I don't understand this error because I think I have done as asked... Can you help? Thanks

Answer 1

This post contains several code blocks, you can copy them easily with the help of importCode.

---

Analytic Solution

The analytic solution can be obtained with LaplaceTransform and FourierSinCoefficient. First, make a Laplace transform on the equation and b.c.s and plug in the i.c.s:

Clear[f];
f[x_] = x (1 - x);
eqn = D[u[t, x], {t, 2}] + D[u[t, x], {x, 4}] == 0;
ic = {u[0, x] == f@x, Derivative[1, 0][u][0, x] == 0};
bc = {u[t, 0] == 0, u[t, 1] == 0, Derivative[0, 2][u][t, 0] == 0, 
   Derivative[0, 2][u][t, 1] == 0};
teqn = LaplaceTransform[{eqn, bc}, t, s] /. Rule @@@ ic 

Now we have an ODE, solve it with DSolve:

tsol = u[t, x] /. First@DSolve[teqn/. 
  HoldPattern@LaplaceTransform[a_, __] :> a, u[t, x], x] // Simplify

Notice the replacement HoldPattern@LaplaceTransform[a_, __] :> a is necessary because DSolve has trouble in handling expression containing LaplaceTransform. The last step is to transform the solution back, but sadly InverseLaplaceTransform can't handle tsol. At this point, one work-around is to turn to numeric inverse Laplace transform, you can use this or this package for this task. But for your specific problem, we can circumvent the issue by expanding tsol with Fourier sine series:

easyFourierSinCoefficient[expr_, t_, {a_, b_}, n_] := 
 FourierSinCoefficient[expr /. t -> t + a, t, n, 
   FourierParameters -> {1, Pi/(b - a)}] /. t -> t - a
easyTerm[t_, {a_, b_}, n_] := Sin[Pi/(b - a) n (t - a)]
term = easyTerm[x, {0, 1}, n];
coe = easyFourierSinCoefficient[tsol, x, {0, 1}, n]

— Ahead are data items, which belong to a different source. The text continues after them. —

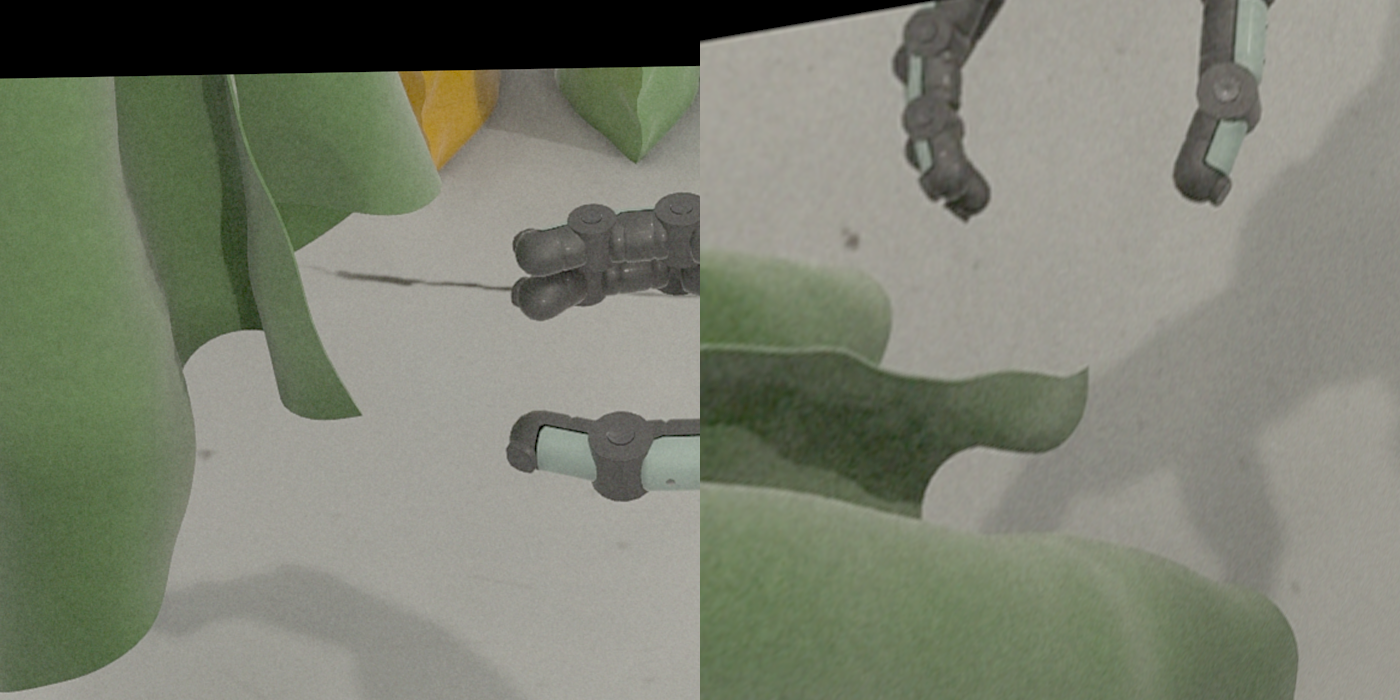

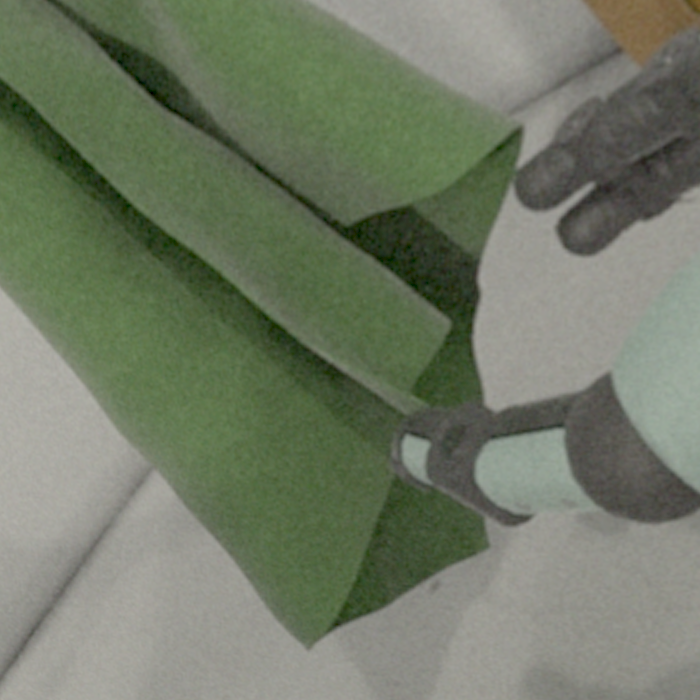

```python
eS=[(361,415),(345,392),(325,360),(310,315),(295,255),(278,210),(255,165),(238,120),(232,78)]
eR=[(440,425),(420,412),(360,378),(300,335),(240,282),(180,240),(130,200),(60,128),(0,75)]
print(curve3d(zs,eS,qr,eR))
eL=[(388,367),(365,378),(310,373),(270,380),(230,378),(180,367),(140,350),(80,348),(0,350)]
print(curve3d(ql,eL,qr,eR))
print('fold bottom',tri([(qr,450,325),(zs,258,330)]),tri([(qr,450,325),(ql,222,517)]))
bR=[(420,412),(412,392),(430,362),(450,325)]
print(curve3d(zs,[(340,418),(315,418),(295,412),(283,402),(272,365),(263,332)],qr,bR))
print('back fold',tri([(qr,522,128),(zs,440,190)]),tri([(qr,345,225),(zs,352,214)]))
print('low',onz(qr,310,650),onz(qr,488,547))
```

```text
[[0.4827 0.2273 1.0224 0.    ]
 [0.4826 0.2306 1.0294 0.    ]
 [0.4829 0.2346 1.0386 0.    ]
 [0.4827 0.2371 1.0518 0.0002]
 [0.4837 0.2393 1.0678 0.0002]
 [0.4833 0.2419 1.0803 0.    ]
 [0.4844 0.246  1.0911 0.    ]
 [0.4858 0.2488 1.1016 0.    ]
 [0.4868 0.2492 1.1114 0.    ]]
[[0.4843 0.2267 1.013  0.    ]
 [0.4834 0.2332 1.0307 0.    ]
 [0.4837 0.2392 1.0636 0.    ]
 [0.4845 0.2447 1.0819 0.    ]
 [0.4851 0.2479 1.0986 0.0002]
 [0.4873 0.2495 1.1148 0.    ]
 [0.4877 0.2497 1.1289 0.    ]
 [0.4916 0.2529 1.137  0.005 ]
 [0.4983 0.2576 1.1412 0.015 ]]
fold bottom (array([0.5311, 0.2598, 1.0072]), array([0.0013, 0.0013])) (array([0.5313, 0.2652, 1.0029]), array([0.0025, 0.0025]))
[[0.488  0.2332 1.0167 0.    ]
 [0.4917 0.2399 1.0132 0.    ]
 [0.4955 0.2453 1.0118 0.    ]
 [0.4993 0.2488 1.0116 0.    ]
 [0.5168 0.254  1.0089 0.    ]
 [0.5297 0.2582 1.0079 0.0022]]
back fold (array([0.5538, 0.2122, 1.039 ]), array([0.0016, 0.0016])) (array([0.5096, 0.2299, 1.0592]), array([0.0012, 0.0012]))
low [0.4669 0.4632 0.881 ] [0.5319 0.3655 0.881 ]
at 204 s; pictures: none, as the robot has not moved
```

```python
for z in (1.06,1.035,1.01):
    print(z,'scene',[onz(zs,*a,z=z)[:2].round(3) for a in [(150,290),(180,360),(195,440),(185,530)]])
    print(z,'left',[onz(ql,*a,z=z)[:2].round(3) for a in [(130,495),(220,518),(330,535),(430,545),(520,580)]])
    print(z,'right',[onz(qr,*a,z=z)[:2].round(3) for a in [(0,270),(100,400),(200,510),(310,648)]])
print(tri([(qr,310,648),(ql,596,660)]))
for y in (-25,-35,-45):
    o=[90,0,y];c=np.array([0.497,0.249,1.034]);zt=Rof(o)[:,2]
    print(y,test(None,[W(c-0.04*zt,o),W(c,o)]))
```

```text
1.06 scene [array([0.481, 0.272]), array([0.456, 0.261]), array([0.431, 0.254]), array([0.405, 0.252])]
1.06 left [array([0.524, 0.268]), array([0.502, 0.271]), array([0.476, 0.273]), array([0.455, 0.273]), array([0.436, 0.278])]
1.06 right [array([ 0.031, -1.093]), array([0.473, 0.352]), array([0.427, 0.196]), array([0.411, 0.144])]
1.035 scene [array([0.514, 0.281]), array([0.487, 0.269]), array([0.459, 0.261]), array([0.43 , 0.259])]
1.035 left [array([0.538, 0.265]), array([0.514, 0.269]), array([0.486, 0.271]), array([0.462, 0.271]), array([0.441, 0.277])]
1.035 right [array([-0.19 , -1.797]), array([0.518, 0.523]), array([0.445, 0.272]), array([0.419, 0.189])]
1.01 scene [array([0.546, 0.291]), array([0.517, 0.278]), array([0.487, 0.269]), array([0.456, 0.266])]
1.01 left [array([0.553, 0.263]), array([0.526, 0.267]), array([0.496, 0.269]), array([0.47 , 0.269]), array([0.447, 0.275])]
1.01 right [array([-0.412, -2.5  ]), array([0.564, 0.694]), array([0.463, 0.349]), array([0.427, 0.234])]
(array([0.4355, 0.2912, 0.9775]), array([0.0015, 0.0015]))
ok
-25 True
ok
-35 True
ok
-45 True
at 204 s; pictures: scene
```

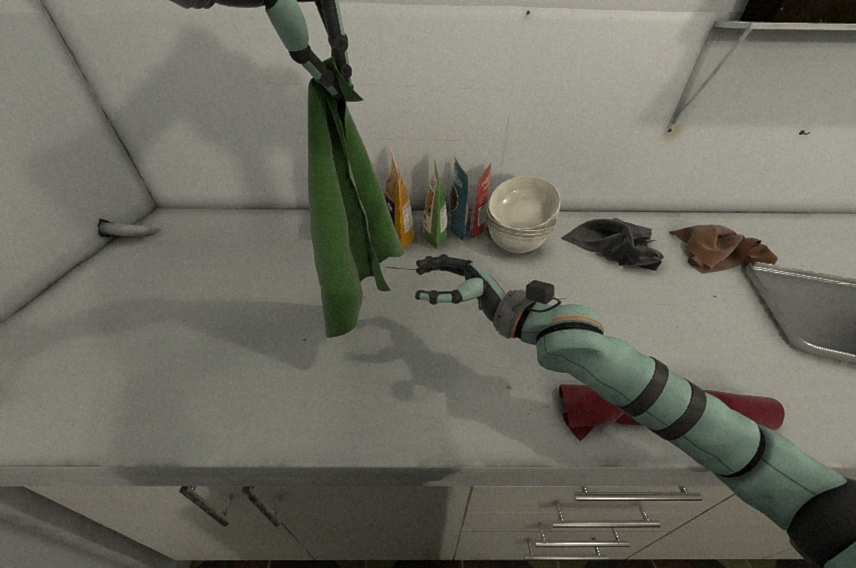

$$-\left(i\left(\frac{(1+i) (-1)^n e^{i \sqrt{2} \sqrt{s}}}{(1+i) \pi n+i \sqrt{2} \sqrt{s}}\right.\right....$$

coe still looks complex, but inspired by those (-1)^ns in it, we split it to odd and even part and simplify:

oddcoe = 
 Simplify[coe /. n -> 2 m - 1, m > 0 && m ∈ Integers] /. m -> (1 + n)/2
(* (8 s)/(n^3 π^3 (n^4 π^4 + s^2)) *)
evencoe = Simplify[coe /. n -> 2 m, m ∈ Integers] /. m -> n/2
(* 0 *)

InverseLaplaceTransform can handle the series form of the transformed solution without difficulty:

soloddterm = Function[n, #] &@InverseLaplaceTransform[oddcoe term, s, t]
(* Function[n, (8 Cos[n^2 π^2 t] Sin[n π x])/(n^3 π^3)] *)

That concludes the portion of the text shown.